- Developers: Crows Crows Crows Squanch Games
- Publisher: Crows Crows Crows
- Directors: Justin Roiland William Pugh
- Producers: Tanya Watson Kevin Patterson
- Artist: Dominik Johann
- Writers: Justin Roiland William Pugh
- Composer: Tom Schley
- Engine: Unity
- Platforms: Windows, PlayStation 4, Oculus Quest
- Release: WW: October 18, 2016;
- Genre: Adventure
- Mode: Single-player

= Accounting (video game) =

2016 video game

Accounting is a virtual reality video game by Crows Crows Crows and Squanch Games. It was released for SteamVR in 2016. An updated version, Accounting+, was released for PlayStation VR on December 19, 2017, for Windows on October 18, 2018, and Oculus Quest on July 3, 2019.

==Gameplay and plot==
The player is introduced in a small basement office by two accountants (William Pugh and Dominik Johann) through a phone call as a candidate for a new "virtual reality accounting" experiment, which supposedly increases efficiency in accounting: the player is invited to put on (in-game) a VR helmet. The player is then teleported to a small idyllic meadow, but that's interrupted by a puffy white creature sticking out of a tree hollow (Justin Roiland) throwing insults and profanity at the player for showing up uninvited. The accountants contact the player through a landline phone and express their panic about the experiment going wrong, while the player can use a nearby VR helmet to go one level deeper into virtual reality. The player arrives in an alleyway where four animal-like gangsters Ging (Cassie Steele), Zing (Rich Fulcher), Ming (Vatche Panos), and Ding (Roiland) are holding a profanity-laden conversation. The gang name the player 'Scooter' and exhort him to do illegal acts until the player throws a brick through a window, alerting the police. Using Ding's posterior as a headset, the player then escapes to a dungeon, meeting The King of VR (Panos), another puffy obese creature, who is initially friendly but gradually turns insulting; the player stabs and disembowels the King, and pulls out yet another VR helmet from its body to go one level deeper. In the next world, a player finds a xylophone made out of bones, with two chatty skulls (Roiland and Steele) attached, who urge the player to use other bones to play the xylophone, appearing to have some sort of sexual satisfaction if the player does so and disappointment if the player stops. In a cabinet behind the player, a small jar of acid is found: drinking it causes the player to die. In the PlayStation VR and SteamVR version, a coin in the cabinet can be used to enter a door, transporting the player to a room with two fast-food addicted demon worshippers (Chelsea Kane and Roiland). They help the player to summon Satan with the help of a rap mixtape performed by Casper. After the player eats a plate of feces, Satan arrives and squashes everyone.
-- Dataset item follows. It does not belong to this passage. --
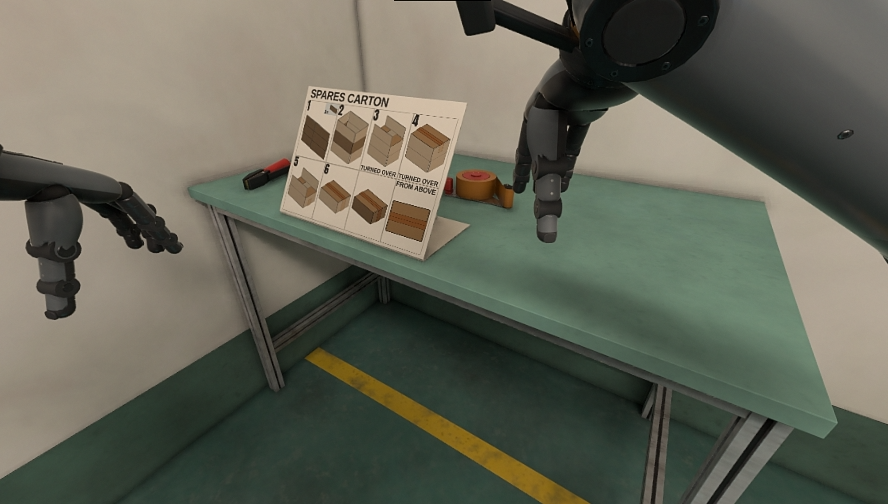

Either way, the player dies and arrives back one layer in virtual reality, where the player is on trial for killing The King. Though the player has access to a variety of Little Public Defenders (Echo Kellum, Kane, and Scott Chernoff), tiny egg-like defense lawyers who argue the player's innocence, picking them up and throwing them around will upset the judge (Roiland) who orders the player's execution via guillotine. The player arrives one layer back in reality in the car of the animal gang. They are fleeing the police and Ding is dead; soon after Ging and Ming die as well. Zing, the driver, encourages you to shoot the fleeing police with a 'seed gun' which causes their cars to explode. The shootout ends with the player defeating the chief of police, a robot pirate captain (Joe Finegold). Zing dies by the player's hand, and the car crashes. Then the player appears in the meadow again, but it's entirely on fire, and the tree person angrily orders the player to keep a talking bomb (Arin Hanson) away from the blaze. The player is too late, however, and the bomb explodes, killing the player once again and bringing them back to the basement, where the accountants express their joy about the successful experiment, and the end credits are displayed on a whiteboard. The player can at this point find a loaded gun in a drawer and shoot themselves in the head, which then removes the final layer of (actual) virtual reality and ends the game. If the player chooses to flip the whiteboard after the accountants finish their dialogue, it leaves you with a special message from Reggie Watts.

Throughout the game, the player can interact with a variety of objects, which don't change the outcome of the game, and most characters will continue their dialogue indefinitely. Accounting+ features a tutorial hosted by the soft-spoken narrator Clovis (Pugh) and a hidden level where a clown in a waterpark control room rants about another hidden level.